The three studio albums he completed, along with The Cry of Love and First Rays of the New Rising Sun, are the essential Hendrix. First Rays was the first collection to be released after the Hendrix family regained control of Hendrix’s recorded legacy in 1995. All the studio collections that follow contain examples of his genius, but they often feel unfinished. Of the live albums, Band of Gypsys (1970), Live at Monterey (2007), and Live at Winterland (1987) stand out, and the many others are, to varying degrees, well worth hearing.

First Rays of the New Rising Sun

Jimi Hendrix was such a unique and visionary musician that even now, 50 years after his death, it’s hard to fully explain him. His many biographies describe his affection for the blues and R&B, and David Henderson’s ’Scuse Me While I Kiss the Sky contains hints from Hendrix’s father that his son probably heard the great jazz guitarist Charlie Christian when he was growing up. Part of Hendrix’s skill came from constant playing. The guitar gave him respite from a childhood that was unhappy, even by the standards one might expect of an African American growing up in Seattle in the ’40s and ’50s.

But Hendrix’s command of the guitar goes beyond practice and into the indefinable qualities that defy full explanation and lead to great art. His music contains elements of blues and jazz, but solos veer off to evoke other genres, including ragas from India and strains of Middle Eastern music. Hendrix seems to have absorbed and remembered everything he ever heard and used it to create the sounds coursing through his imagination. He went beyond the technology available to guitarists at the time, so far beyond that guitar electronics designers would soon invent pedals to recreate the sounds he made.

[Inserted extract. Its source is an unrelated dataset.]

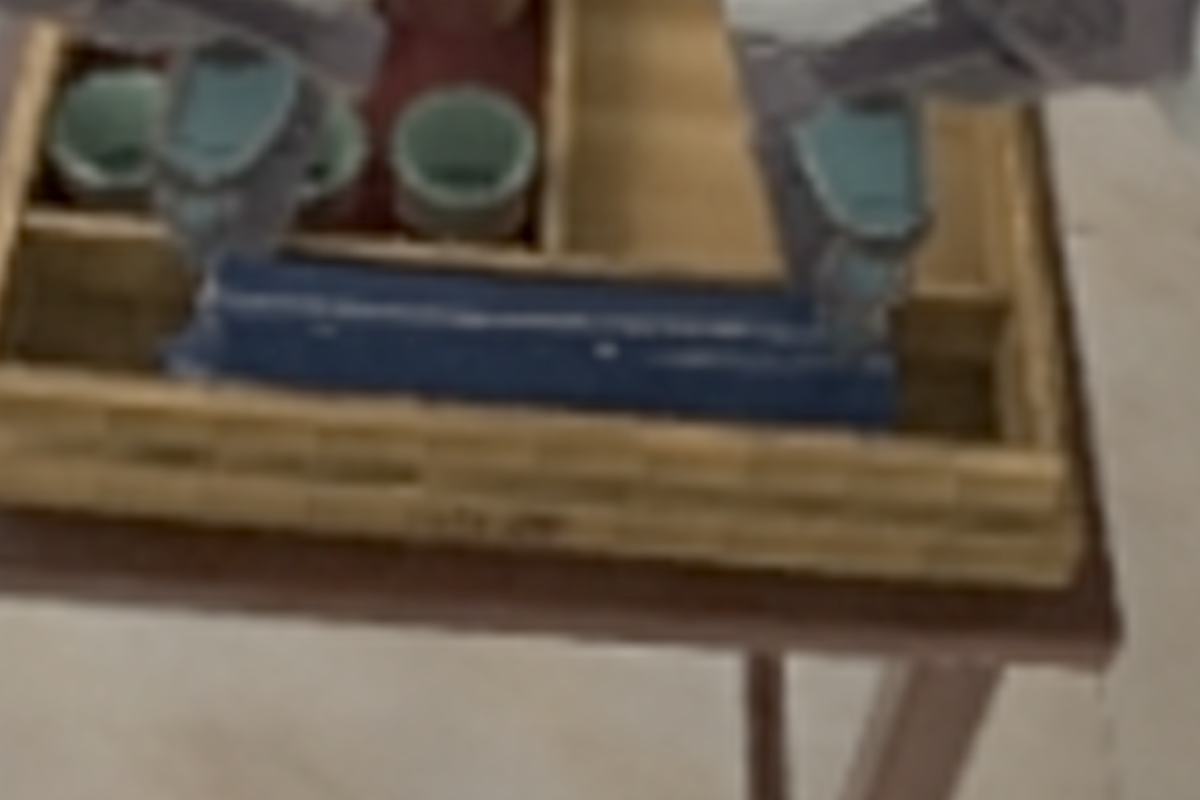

Great records expand the definition of what is possible in music. I can still remember how thrilling it was to play the debut albums by the Doors or Led Zeppelin, and to hear Rubber Soul, Revolver, Beggars Banquet, Let It Bleed, and so many others for the first time. I still feel that thrill when I hear them now, but they don’t sound as exotic and new as they did the first few times. Hendrix’s records still do. Even after all these years, his music often sounds like something from another culture. Only a very few records, such as Miles Davis’s Bitches Brew or Captain Beefheart’s Trout Mask Replica, retain that strangeness, the feeling that there is still some secret contained in them that can’t quite be revealed.

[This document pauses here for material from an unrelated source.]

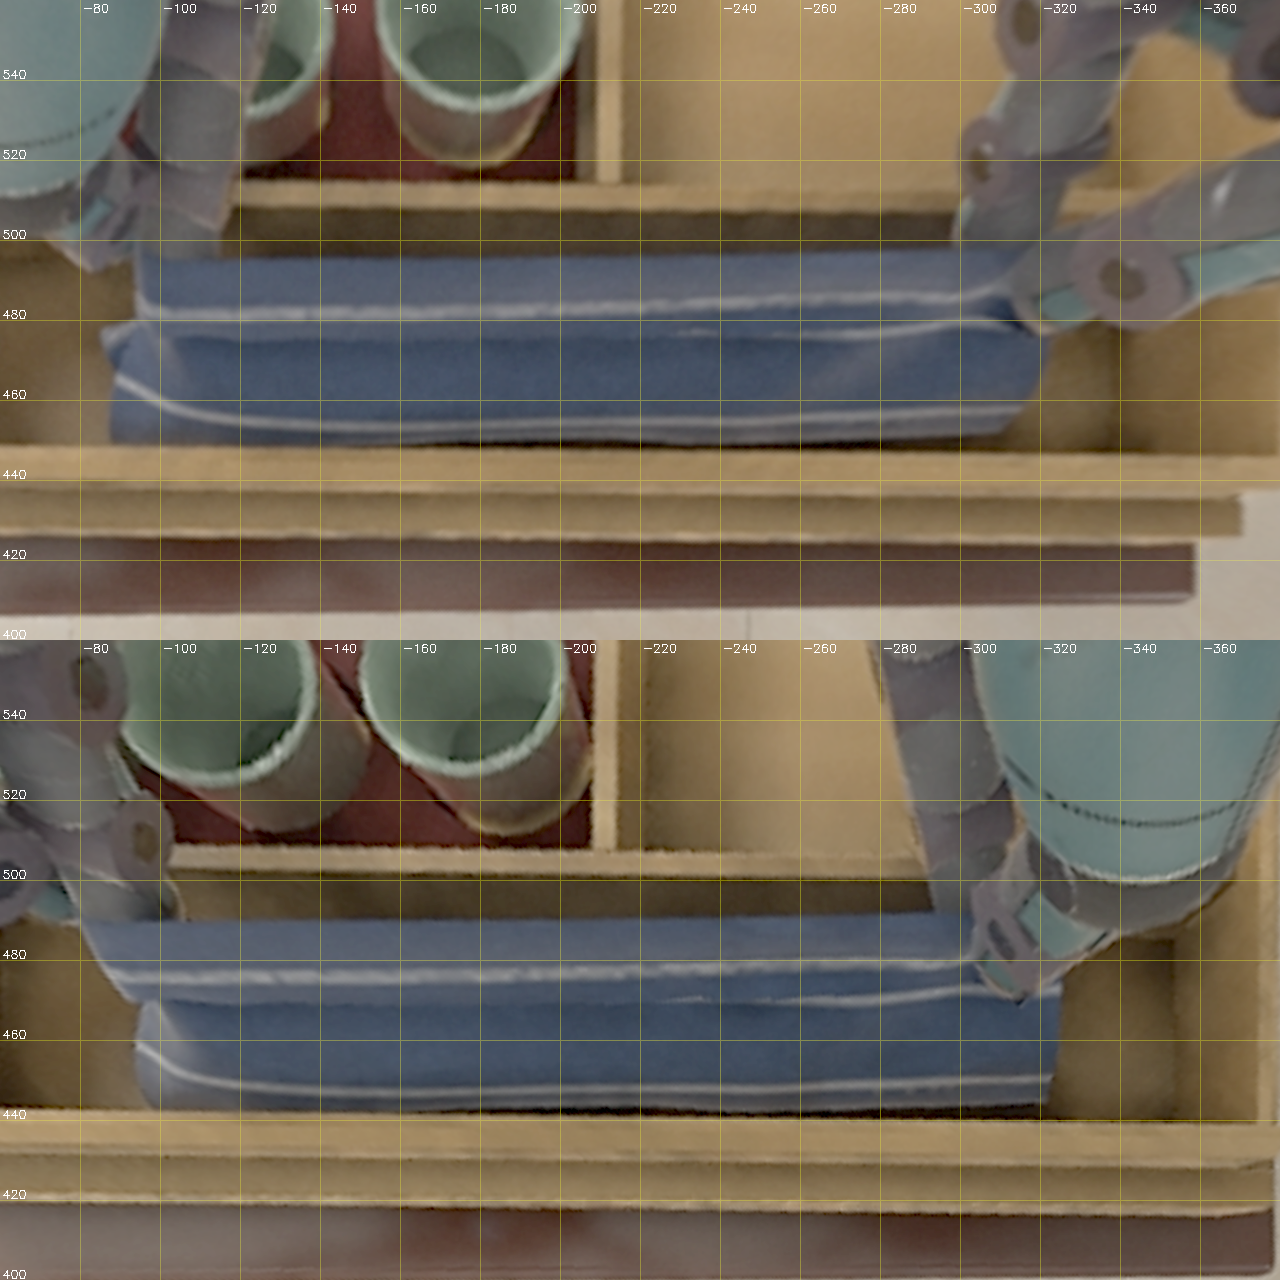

Jimi Hendrix died two months before he would have turned 28. He was a star for less than four years, but in that time he released three studio albums, a greatest hits collection, Smash Hits (1968), and a live album. He recorded countless additional hours of music. He influenced many guitarists, and his impact on other musicians went in some unexpected directions. Much of what George Clinton did with Funkadelic is hard to imagine without Hendrix; Prince certainly took some cues from him, and the first two Mahavishnu Orchestra albums are clearly part of a musical world Hendrix helped create. Even Miles Davis’s masterful forays into “electric” music, In a Silent Way (1969) and Bitches Brew (1970), reflect something of Hendrix’s musical imagination.

It’s interesting to speculate on the directions Hendrix would have taken had he survived. It’s also a waste of time. Enjoying the music he left us is enough.